Image Cultural side trip

The Museum of Mrs. Marcos' Shoes

How to get there

While you're in the Philippines' capital, browsing the wares of the Quiapo church markets and so on, “just looking” of course, there is a small and relatively safe political tour available in Marikina, of the Shoe Museum and its selection of a few of Mrs. Marcos' 1,600 pairs.

What to see

The museum contains shoes from famous people, but the selection that is of most political interest is that of Imelda Marcos, sometime beauty queen, Minister of Human Settlements, and of course, devoted wife of the former dictator. Mrs. Marcos opened the museum herself, with these words:

This museum is making a subject of notoriety into an object of beauty... They went into my closets looking for skeletons, but thank God, all they found were shoes, beautiful shoes. More than anything, this museum will symbolize the sprit and culture of the Filipino people. Filipinos don't wallow in what is miserable and ugly. They recycle the bad into things of beauty!

Anyway, Madam Marcos' shoes include some by Givenchy, Chanel and Christian Dior, all size 81/2, and most of them worn only once.
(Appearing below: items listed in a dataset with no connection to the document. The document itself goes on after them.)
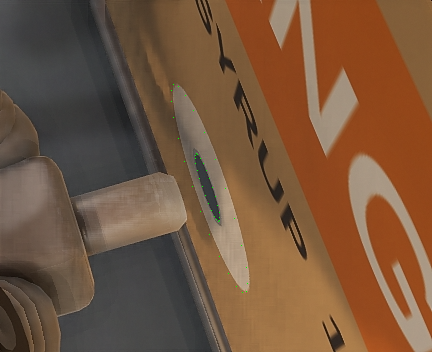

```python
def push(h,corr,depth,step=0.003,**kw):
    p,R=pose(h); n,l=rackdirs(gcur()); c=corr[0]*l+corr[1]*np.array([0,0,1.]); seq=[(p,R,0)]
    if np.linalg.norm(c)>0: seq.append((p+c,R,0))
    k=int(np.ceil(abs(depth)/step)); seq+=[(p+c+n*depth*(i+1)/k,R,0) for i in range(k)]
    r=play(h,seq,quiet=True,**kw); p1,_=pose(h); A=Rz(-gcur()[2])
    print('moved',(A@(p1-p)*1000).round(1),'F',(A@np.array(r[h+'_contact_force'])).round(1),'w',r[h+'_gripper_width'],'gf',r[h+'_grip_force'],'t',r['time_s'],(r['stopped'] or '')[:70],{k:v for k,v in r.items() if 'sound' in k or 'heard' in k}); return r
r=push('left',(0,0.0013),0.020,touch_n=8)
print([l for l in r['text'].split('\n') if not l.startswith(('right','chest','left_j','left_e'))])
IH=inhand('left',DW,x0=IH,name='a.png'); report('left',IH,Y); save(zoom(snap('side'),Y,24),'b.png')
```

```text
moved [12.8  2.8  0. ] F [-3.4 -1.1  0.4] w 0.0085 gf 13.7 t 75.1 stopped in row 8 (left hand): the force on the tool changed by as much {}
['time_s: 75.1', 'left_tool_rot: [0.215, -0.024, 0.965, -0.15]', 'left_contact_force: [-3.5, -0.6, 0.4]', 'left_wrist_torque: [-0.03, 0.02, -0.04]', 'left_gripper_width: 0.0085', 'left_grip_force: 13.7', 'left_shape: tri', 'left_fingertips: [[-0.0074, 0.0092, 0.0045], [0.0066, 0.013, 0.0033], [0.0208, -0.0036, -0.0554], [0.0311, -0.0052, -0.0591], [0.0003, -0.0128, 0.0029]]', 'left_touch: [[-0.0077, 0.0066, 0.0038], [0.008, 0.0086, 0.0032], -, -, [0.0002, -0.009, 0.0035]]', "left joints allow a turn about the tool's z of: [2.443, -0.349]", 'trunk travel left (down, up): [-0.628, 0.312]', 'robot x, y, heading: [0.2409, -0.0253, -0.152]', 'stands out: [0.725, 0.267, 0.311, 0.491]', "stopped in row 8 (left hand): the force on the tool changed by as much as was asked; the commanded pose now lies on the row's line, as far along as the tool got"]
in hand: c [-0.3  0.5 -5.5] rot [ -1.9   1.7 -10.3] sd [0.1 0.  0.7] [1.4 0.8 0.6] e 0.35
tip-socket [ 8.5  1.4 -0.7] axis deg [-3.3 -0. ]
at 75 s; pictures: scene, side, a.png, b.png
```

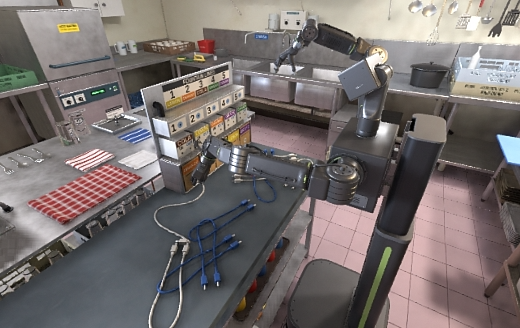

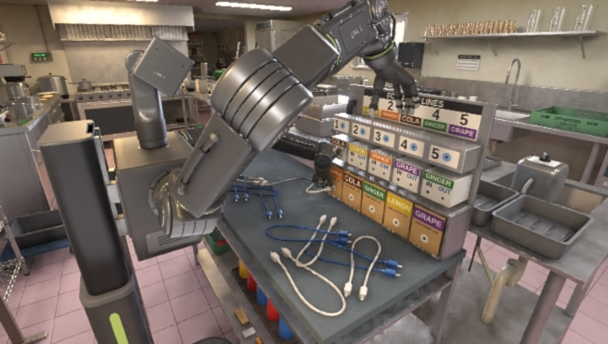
Many, never at all. Alas the most famous pair, plastic disco sandals with three inch high flashing battery-operated heels, are mysteriously missing, along with an estimated $700 million dollars from the national treasury.

Background briefing

After Ferdinand and Imelda were toppled from their lofty perch (in 1985), they fled to Hawaii, reluctantly handing in several million dollars worth of jewelry on the way. Back home, in the ever-impoverished Philippines, (the majority of the population lives on less than $2 a day) the new President, Corazon Aquino, ordered Mrs. Marcos's shoes to be put on display to, as she put it, show everyone their “extravagance.” As President Aquino, of course, is a woman, we must consider this to be a little bit of cattiness. In any case, it scarcely seems to have worked. People like the Shoe Museum. And since the death of her husband in exile, Mrs. Marcos has returned to the Philippines, stood for the Presidency a few times, and even been elected to the Philippines House of Representatives.

Useless information

Gems the size of golf balls were impounded by US and Philippines customs offices when the Marcoses fled. At first the officials apparently left the gems lying around casually on their desks, as they were so comically large that they assumed they were all glass or plastic fakes.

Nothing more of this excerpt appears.